In Syllabus Point 4 of Matter of Dortch, id., the Court outlined the factors which it would consider in assessing the moral character of an applicant to the practice of law in West Virginia whose background includes a criminal conviction. The Court stated:

When assessing the moral character of an applicant whose background includes a criminal conviction, the following factors should be considered: (1) The nature and character of the offenses committed; (2) The number and duration of offenses; (3) The age and maturity of the applicant when the offenses were committed; (4) The social and historical context in which the offenses were committed; (5) The sufficiency of the punishment undergone and restitution made in connection with the offenses; (6) The grant or denial of a pardon for offenses committed; (7) The number of years that have elapsed since the last offense was committed, and the presence or absence of misconduct during that period; (8) The applicant’s current attitude about the prior offenses (e.g., acceptance of responsibility for and renunciation of past wrongdoing, and remorse); (9) The applicant’s candor, sincerity and full disclosure in the filings and proceedings on character and fitness; (10) The applicant’s constructive activities and accomplishments subsequent to the criminal convictions; and (11) The opinions of character witnesses about the applicant’s moral fitness. These factors are intended to be illustrative rather than exhaustive.

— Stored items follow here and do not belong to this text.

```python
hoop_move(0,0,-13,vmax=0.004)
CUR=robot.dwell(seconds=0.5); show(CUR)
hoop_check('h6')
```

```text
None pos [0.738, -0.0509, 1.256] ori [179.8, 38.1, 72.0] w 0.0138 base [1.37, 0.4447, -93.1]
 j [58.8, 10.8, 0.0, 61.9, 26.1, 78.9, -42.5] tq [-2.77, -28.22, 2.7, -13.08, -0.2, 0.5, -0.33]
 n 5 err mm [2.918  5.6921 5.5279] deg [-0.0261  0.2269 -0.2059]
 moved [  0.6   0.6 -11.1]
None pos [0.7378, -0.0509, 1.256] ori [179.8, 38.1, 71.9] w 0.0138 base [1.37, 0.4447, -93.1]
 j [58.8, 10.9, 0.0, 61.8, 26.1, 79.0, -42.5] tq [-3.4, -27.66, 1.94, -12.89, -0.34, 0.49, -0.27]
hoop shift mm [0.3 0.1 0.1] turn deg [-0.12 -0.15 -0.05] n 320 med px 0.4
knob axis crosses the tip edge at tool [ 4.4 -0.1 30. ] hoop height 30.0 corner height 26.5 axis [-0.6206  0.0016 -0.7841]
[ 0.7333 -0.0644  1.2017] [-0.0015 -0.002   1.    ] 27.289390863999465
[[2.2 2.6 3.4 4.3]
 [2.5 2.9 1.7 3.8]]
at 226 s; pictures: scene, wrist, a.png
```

In Matter of Dortch, the Court also indicated that a principal concern of the Court in assessing an applicant’s admission was the preservation of public confidence in the administration of justice. In taking this position, the Court echoed the importance of public confidence in the administration of justice as discussed in In Re: Brown, 166 W.Va. 226, 273 S.E.2d 567 (1980).

In the present case, the Board of Law Examiners made certain findings of fact relating to the applicant’s eavesdropping conviction. The Board found:

The conviction is of relatively recent vintage. By your own admission, you knew that you were engaged in criminal activity.